Viele Spieler ohne oder mit nur wenig Bundesligaerfahrung stehen im Kader, in der Vorbereitung hätte es auch das „eine oder andere Fragezeichen“ gegeben, gibt der Trainer zu. Drei Niederlagen kassierten die Eisenacher beim Wartburg Cup gegen Skanderborg-Aarhus (Dänemark), den SC Magdeburg und den TBV Lemgo Lippe. Doch Hinze verfiel nicht in Panik, sondern bewahrte die Ruhe. Was typisch für ihn ist. Der 46-Jährige war noch nie sonderlich anfällig für große Emotionen in die eine oder andere Richtung, sondern gehört zu den sachlichen Vertretern seiner Zunft. So war es schon im Abstiegskampf mit dem Bergischen HC oder auch beim Pokalsieg mit den Löwen. Und so ist es jetzt auch in Eisenach, wo nun schon im dritten Jahr in Folge Bundesliga-Handball gespielt wird.
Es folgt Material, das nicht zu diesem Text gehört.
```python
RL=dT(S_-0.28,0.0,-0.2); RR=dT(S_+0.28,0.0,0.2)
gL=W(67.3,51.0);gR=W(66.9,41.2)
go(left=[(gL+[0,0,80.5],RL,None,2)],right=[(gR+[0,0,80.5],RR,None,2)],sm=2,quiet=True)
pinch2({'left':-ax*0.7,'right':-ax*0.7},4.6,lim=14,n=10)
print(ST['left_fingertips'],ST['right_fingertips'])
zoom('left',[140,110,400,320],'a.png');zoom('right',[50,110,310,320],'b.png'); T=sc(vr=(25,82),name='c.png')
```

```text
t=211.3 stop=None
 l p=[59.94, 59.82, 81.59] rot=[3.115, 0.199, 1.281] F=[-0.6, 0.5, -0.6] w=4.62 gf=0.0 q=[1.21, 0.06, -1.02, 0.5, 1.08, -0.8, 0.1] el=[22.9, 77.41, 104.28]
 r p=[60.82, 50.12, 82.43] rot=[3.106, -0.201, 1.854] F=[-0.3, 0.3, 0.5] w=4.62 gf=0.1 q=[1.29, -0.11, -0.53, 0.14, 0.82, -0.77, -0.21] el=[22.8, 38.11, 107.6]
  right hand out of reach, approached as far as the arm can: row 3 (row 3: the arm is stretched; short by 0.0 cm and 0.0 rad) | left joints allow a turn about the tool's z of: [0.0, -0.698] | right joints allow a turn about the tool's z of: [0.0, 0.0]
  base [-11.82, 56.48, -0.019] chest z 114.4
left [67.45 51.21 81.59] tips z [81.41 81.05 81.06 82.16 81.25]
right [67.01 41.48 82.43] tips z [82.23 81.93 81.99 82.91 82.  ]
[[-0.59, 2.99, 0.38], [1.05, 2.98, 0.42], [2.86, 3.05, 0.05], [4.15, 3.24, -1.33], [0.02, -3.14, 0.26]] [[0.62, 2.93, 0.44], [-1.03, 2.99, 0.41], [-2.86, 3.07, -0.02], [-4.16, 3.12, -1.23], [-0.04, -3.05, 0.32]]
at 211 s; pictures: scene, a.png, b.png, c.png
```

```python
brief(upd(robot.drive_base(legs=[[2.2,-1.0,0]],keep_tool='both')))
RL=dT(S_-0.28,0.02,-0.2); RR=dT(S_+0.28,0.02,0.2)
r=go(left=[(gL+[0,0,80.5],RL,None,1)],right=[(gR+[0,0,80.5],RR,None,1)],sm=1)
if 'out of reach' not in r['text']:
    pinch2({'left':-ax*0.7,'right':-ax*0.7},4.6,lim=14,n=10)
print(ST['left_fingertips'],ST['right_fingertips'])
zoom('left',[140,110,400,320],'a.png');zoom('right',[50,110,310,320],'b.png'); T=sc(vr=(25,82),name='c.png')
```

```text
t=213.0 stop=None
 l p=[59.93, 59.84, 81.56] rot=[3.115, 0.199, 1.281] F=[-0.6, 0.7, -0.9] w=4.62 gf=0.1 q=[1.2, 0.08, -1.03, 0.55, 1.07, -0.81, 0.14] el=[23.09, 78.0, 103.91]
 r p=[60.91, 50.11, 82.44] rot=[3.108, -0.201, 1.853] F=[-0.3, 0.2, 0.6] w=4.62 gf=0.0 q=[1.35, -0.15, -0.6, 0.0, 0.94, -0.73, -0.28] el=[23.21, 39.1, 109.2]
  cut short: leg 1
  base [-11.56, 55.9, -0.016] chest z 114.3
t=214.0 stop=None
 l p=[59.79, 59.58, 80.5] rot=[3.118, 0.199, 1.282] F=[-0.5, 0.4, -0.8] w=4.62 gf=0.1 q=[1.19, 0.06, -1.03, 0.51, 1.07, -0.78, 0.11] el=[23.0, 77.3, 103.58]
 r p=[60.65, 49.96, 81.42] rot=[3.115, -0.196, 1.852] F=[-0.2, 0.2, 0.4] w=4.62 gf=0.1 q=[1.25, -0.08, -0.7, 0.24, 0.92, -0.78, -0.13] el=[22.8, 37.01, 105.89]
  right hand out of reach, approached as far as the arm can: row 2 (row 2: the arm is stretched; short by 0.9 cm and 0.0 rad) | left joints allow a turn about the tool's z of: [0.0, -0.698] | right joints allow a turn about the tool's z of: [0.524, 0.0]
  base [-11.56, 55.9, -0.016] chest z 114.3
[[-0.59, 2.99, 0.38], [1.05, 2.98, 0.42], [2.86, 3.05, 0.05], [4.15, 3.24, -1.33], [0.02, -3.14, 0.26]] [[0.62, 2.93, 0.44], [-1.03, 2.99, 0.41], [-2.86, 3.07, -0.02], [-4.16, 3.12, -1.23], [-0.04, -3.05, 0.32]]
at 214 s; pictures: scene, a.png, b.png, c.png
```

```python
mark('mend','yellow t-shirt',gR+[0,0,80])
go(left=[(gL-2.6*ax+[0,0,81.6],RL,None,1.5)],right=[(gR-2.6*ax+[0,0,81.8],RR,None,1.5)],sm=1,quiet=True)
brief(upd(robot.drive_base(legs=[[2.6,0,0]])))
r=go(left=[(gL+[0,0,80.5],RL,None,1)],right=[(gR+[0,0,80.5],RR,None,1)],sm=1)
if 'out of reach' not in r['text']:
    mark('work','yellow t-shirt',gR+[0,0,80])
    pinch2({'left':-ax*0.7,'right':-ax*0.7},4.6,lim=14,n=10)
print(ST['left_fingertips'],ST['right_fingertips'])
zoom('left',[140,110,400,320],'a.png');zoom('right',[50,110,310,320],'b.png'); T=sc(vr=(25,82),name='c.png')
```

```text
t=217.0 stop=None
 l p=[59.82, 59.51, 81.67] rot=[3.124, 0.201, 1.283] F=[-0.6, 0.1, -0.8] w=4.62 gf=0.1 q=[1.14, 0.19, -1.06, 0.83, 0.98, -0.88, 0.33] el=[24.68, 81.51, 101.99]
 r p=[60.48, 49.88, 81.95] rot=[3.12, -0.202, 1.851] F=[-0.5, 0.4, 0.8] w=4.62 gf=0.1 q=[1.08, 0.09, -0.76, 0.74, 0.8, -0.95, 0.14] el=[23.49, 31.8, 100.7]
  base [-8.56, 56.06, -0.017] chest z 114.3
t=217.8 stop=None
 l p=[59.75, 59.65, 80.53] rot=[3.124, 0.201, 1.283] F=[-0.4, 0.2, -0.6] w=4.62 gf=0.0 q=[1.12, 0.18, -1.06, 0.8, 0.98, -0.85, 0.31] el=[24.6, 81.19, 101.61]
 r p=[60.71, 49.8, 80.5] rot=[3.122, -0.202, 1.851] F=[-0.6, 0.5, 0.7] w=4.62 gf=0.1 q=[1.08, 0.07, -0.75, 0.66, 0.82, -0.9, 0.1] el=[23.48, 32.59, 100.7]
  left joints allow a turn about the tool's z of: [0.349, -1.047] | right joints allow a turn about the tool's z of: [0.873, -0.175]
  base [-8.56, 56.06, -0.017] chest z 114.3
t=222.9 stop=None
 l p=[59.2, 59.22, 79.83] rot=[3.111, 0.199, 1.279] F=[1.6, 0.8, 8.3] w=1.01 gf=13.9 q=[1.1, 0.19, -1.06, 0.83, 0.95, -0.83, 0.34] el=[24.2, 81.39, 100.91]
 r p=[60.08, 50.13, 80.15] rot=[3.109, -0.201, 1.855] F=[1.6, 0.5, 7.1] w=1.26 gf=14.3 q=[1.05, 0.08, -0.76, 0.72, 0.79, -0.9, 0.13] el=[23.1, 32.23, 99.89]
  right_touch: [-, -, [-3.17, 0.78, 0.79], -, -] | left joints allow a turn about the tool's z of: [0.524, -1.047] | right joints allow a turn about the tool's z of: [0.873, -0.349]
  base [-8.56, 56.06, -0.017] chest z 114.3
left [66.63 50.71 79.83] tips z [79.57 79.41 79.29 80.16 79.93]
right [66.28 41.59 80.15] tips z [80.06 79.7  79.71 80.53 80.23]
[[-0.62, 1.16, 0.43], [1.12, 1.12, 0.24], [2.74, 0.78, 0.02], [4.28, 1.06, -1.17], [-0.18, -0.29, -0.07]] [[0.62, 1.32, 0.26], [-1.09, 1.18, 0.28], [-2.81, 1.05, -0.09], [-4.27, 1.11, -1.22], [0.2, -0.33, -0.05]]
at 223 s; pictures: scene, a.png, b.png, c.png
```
Große Aufgabe für Hinze in Eisenach
Ex-Trainer Kaufmann führte den Club erst überraschend ins Oberhaus und danach zweimal sensationell zum vorzeitigen Klassenerhalt. Der Schweizer übertraf sämtliche Erwartungen und legte die Messlatte für seinen Nachfolger besonders hoch. Sollte man zumindest meinen. Doch Hinze will sich nicht vergleichen, zumal sich ohne Leistungsträger wie Grgic die Ausgangslage dramatisch verändert hat. „Bei allen hier im Verein gibt es eine realistische Selbsteinschätzung“, weiß Hinze, dass es nur um den Klassenerhalt gehen kann.
Zusammen mit den Aufsteigern GWD Minden und Bergischer HC zählen die Eisenacher zu den Abstiegskandidaten, für die Thüringer könnte der Faktor Zeit allerdings ein Vorteil sein. Denn Hinze sieht im Training, wie seine junge Mannschaft wöchentlich dazulernt, besser wird, sich findet. Mit dem 22-jährigen Max Beneke kam ein wurfgewaltiger Rückraum-Linkshänder, der schon für die Auswahl des Deutschen Handballbundes aktiv war – hinter Superstar Mathias Gidsel bei Meister Füchse Berlin in der vergangenen Saison aber auch nur wenig Einsatzzeit bekam.
Keine Frage: Beneke ist ein Rohdiamant, der geschliffen werden muss. Und der jetzt in Eisenach nicht nur viel spielt, sondern auch regelmäßig trainiert. Beim Hauptstadtclub war das wegen der Zusatzbelastung in der Champions League und den vielen Reisetagen kaum möglich. Nun wird er täglich gefordert und gefördert. Von Hinze, der „riesengroße Lust“ auf diese Aufgabe hat.
„Max gibt uns jetzt schon sehr viel. Aber das wird noch mehr“, verspricht der Trainer, der mit dem 40-jährigen Paradiesvogel und Ex-Nationaltorwart Silvio Heinevetter auch einen routinierten Spieler im Kader hat. „Bei der Saisoneröffnung“, verrät Hinze, „haben die ,Jungs‘ ihn Opa genannt.“ Am Samstag wollen die Eisenacher nun die Löwen alt aussehen lassen.